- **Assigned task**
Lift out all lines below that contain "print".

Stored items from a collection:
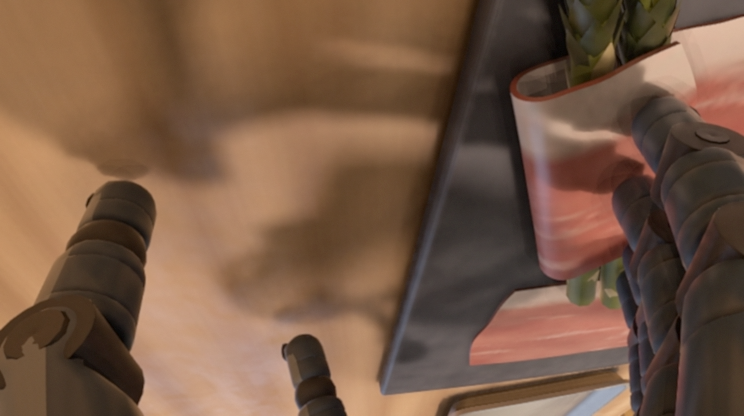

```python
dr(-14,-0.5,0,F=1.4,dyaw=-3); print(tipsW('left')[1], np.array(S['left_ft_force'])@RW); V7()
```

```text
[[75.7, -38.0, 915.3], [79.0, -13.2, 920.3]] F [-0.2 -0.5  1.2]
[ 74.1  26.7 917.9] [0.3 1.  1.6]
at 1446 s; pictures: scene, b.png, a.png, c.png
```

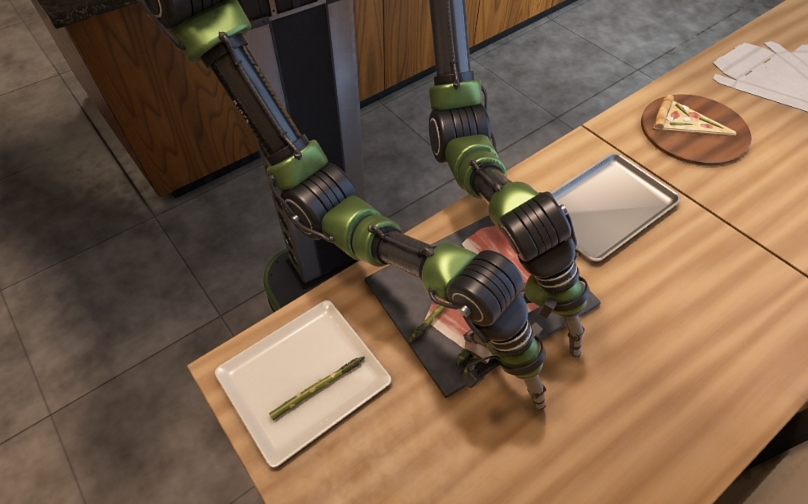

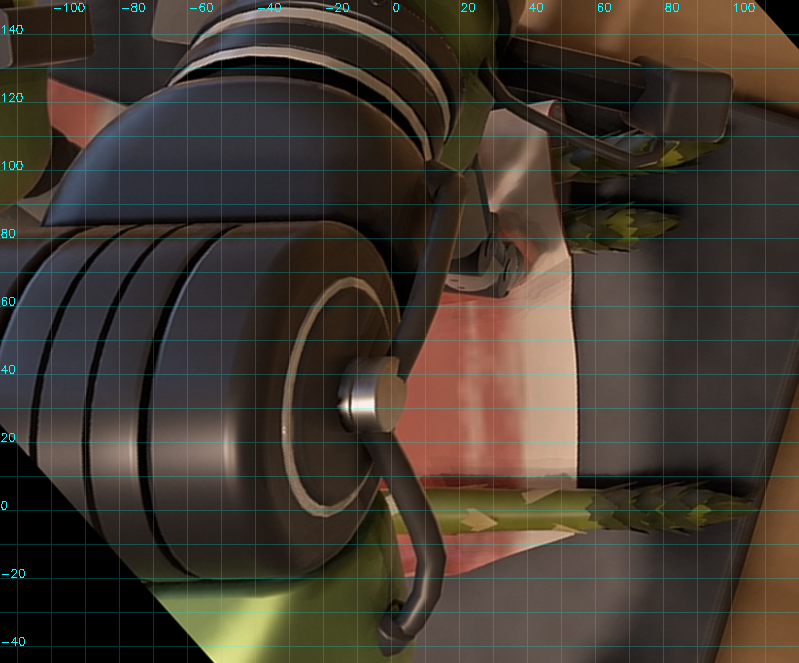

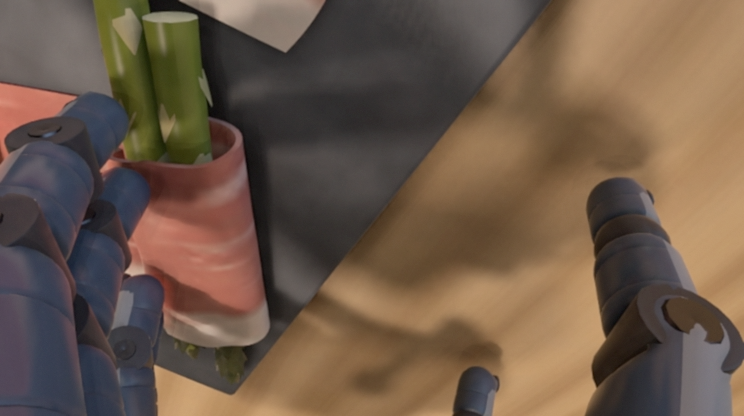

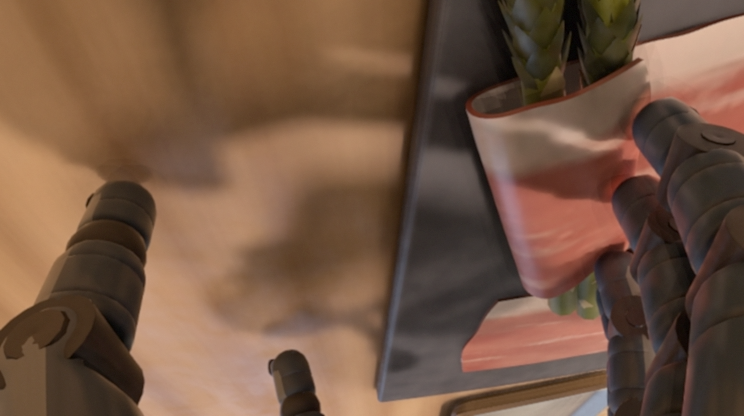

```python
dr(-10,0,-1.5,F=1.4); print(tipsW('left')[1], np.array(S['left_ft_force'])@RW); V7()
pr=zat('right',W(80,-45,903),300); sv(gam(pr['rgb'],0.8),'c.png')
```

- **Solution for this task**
dr(-14,-0.5,0,F=1.4,dyaw=-3); print(tipsW('left')[1], np.array(S['left_ft_force'])@RW); V7()
dr(-10,0,-1.5,F=1.4); print(tipsW('left')[1], np.array(S['left_ft_force'])@RW); V7()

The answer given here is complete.